Students Taking Leadership Role In 2011 Manzanar At Dusk Program

Eryn Tokuhara (center) and Matt Ichinose (left) listen intently to a former Japanese American concentration camp prisoner tell
his story during a small group discussion at the 2010 Manzanar
At Dusk program, held at Lone Pine High School on April 24, 2010.
Photo: Gann Matsuda

LOS ANGELES — College students will take the lead role during this year’s Manzanar At Dusk program, sponsored by the Los Angeles-based Manzanar Committee, scheduled from 5:00 PM to 8:00 PM on Saturday, April 30, 2011, at the Lone Pine High School gymnasium, located at 538 South Main Street (US Highway 395), in Lone Pine, California, across the street from McDonald’s (see map below).

The Manzanar At Dusk (MAD) program follows the 42nd Annual Manzanar Pilgrimage, scheduled for 12:00 PM that same day, at the Manzanar National Historic Site, between the towns of Lone Pine and Independence, approximately 230 miles north of Los Angeles (see map below).

MAD is co-sponsored by the UCLA Nikkei Student Union, the UCSD Nikkei Student Union, the Cal Poly Pomona Nikkei Student Union, Lone Pine Unified School District, Lone Pine High School, and the Friends of Manzanar.

Through a creative presentation, small group discussions and an open mic session, MAD participants will have the opportunity to interact with former internees in attendance to hear their personal stories.
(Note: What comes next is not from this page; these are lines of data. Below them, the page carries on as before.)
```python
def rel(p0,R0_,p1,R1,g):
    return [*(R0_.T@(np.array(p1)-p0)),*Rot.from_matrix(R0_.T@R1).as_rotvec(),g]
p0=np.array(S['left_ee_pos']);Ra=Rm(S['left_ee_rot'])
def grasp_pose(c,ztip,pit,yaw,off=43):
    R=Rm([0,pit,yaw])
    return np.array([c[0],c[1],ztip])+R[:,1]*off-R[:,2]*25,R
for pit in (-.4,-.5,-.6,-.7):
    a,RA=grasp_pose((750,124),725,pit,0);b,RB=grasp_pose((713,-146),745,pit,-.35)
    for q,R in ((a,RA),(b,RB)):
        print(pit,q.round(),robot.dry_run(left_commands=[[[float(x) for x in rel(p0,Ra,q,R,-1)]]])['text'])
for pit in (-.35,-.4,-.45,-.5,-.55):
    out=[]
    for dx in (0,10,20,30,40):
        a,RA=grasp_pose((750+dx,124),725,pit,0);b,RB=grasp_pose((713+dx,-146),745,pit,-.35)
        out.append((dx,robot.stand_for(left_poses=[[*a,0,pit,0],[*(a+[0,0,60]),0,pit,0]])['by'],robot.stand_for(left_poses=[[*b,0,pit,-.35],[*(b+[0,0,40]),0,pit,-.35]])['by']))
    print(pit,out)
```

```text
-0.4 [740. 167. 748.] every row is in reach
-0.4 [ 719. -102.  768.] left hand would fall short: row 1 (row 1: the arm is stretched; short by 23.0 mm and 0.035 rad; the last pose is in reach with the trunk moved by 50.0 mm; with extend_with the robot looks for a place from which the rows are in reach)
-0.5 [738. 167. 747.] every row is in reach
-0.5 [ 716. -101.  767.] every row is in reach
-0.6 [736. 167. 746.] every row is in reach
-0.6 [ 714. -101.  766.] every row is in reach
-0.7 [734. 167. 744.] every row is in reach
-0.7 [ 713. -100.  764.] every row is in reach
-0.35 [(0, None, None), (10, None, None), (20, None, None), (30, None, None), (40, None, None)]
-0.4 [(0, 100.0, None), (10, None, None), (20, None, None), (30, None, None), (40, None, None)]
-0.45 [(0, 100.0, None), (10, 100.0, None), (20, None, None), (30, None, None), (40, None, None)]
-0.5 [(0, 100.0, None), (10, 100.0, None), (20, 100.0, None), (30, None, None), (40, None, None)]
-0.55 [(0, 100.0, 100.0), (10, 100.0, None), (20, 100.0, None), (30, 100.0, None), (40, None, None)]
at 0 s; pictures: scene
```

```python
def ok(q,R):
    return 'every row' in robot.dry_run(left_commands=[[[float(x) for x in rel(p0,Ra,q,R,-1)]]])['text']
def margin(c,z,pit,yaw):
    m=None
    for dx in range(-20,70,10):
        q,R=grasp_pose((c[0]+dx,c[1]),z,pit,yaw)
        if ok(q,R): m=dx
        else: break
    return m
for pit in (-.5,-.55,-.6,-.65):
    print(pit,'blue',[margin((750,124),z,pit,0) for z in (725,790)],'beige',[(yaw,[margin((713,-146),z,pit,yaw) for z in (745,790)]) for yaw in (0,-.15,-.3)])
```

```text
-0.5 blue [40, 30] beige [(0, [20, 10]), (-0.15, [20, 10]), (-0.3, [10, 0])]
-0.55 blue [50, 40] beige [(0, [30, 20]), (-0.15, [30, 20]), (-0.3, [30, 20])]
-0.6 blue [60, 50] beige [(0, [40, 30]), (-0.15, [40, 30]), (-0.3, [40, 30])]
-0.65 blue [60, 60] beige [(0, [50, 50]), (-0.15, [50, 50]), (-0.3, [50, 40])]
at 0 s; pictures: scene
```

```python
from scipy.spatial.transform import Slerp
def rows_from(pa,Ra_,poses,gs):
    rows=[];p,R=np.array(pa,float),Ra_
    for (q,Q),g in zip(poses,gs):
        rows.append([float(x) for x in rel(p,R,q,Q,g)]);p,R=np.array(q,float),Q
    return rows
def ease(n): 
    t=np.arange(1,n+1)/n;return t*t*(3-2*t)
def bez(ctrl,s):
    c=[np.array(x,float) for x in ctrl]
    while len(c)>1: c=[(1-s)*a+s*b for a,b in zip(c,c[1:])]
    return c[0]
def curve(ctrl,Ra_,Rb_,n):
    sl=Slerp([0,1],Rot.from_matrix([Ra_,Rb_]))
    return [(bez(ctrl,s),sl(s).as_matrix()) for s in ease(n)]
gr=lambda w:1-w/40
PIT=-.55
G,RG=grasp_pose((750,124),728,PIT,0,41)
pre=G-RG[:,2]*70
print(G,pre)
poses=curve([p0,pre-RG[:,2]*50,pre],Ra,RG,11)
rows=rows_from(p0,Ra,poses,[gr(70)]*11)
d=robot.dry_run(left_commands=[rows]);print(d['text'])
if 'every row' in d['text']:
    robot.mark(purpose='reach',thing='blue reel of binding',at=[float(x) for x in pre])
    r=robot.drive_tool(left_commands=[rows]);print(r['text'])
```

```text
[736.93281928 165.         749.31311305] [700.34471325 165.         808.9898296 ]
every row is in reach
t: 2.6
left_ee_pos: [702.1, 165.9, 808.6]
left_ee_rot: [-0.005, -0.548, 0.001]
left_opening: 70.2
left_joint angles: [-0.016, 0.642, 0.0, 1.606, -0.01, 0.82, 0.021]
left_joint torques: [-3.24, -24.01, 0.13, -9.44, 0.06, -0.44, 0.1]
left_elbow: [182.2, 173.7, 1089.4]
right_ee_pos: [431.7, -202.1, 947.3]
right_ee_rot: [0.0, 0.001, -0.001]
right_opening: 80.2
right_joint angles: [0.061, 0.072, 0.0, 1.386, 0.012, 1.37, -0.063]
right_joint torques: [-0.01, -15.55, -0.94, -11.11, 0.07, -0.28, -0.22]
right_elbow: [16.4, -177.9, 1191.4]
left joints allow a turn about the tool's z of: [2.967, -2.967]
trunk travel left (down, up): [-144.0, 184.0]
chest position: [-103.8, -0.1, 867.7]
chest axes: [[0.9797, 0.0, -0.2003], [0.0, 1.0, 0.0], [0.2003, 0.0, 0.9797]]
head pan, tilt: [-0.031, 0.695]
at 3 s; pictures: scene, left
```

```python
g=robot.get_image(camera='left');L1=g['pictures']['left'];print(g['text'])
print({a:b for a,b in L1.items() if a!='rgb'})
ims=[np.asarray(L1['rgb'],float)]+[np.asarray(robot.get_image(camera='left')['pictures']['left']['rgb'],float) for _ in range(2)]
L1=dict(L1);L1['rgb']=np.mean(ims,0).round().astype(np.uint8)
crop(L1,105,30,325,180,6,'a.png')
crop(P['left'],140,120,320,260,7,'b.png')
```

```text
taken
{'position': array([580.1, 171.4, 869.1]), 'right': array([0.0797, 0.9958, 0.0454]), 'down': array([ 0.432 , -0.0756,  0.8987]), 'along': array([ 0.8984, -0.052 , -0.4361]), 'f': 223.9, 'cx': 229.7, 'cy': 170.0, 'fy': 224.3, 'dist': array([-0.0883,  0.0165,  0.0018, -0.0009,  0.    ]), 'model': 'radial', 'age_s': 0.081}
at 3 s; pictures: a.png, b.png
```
Participants will also be able to share their own experiences and discuss the relevance of the concentration camp experience to present-day events and issues.

This year, MAD will take a notable departure from how the event has been organized in recent years, putting much of the program firmly into the hands of college students, thus moving the event closer to its 1997 roots.

“The first MAD program—it was called Manzanar After Dark back then—was held around a fire at a camp site just west of Independence,” said Gann Matsuda, co-coordinator of the Manzanar At Dusk program. “College students, primarily from the City College of San Francisco, were among the main organizers of the program, along with Jenni Kuida and Ayako Hagihara of the Manzanar Committee.”

“This year, one of our goals was to put MAD back into the hands of college students,” added Matsuda. “MAD is really their program, and has been all along. The Manzanar Committee is really just the caretaker for it. We want them to feel a real sense of ownership, and for MAD to become a part of these student organizations and their traditions.”

UCLA Nikkei Student Union President Kevin Machino spoke on behalf of the three student organizations about the importance of the program and their involvement.

“The MAD program is important because it is a time when everyone, regardless of age, gender, and ethnicity, can come together to reflect on the Japanese American Internment experience and discuss what still remains to be done in today’s society,” said Machino. “As Japanese American student organizations, we feel it is important to expose this opportunity to our members, and allow the attendees to become more knowledgeable about such a significant experience in Japanese American History.”

“This year, our organizations are assuming a larger role in the MAD program,” added Machino. “As we consider the future of the program, we know that we cannot continue to rely on former internees to be able to share their experiences in a large group setting.”

Indeed, most former internees are now in their late 80’s, or older.

“Last year, the number of former internees present at the MAD program was much, much lower than ever before,” said Matsuda. “We always knew this day would come, but it is sobering to know that it is now upon us.”

“We’re proud that these young people in our community recognize that we need to find new, creative ways to keep their stories alive,” added Matsuda. “The fact that they have taken the initiative to do so at MAD shows that these students are leaders in our community right now. We don’t have to wait for them to graduate.”

Both the daytime Pilgrimage program and the Manzanar At Dusk event are free and open to the public.

For more information, check the Manzanar Committee’s official blog at, call (323) 662-5102, or send e-mail to You can also follow the Manzanar Committee on Facebook and Twitter.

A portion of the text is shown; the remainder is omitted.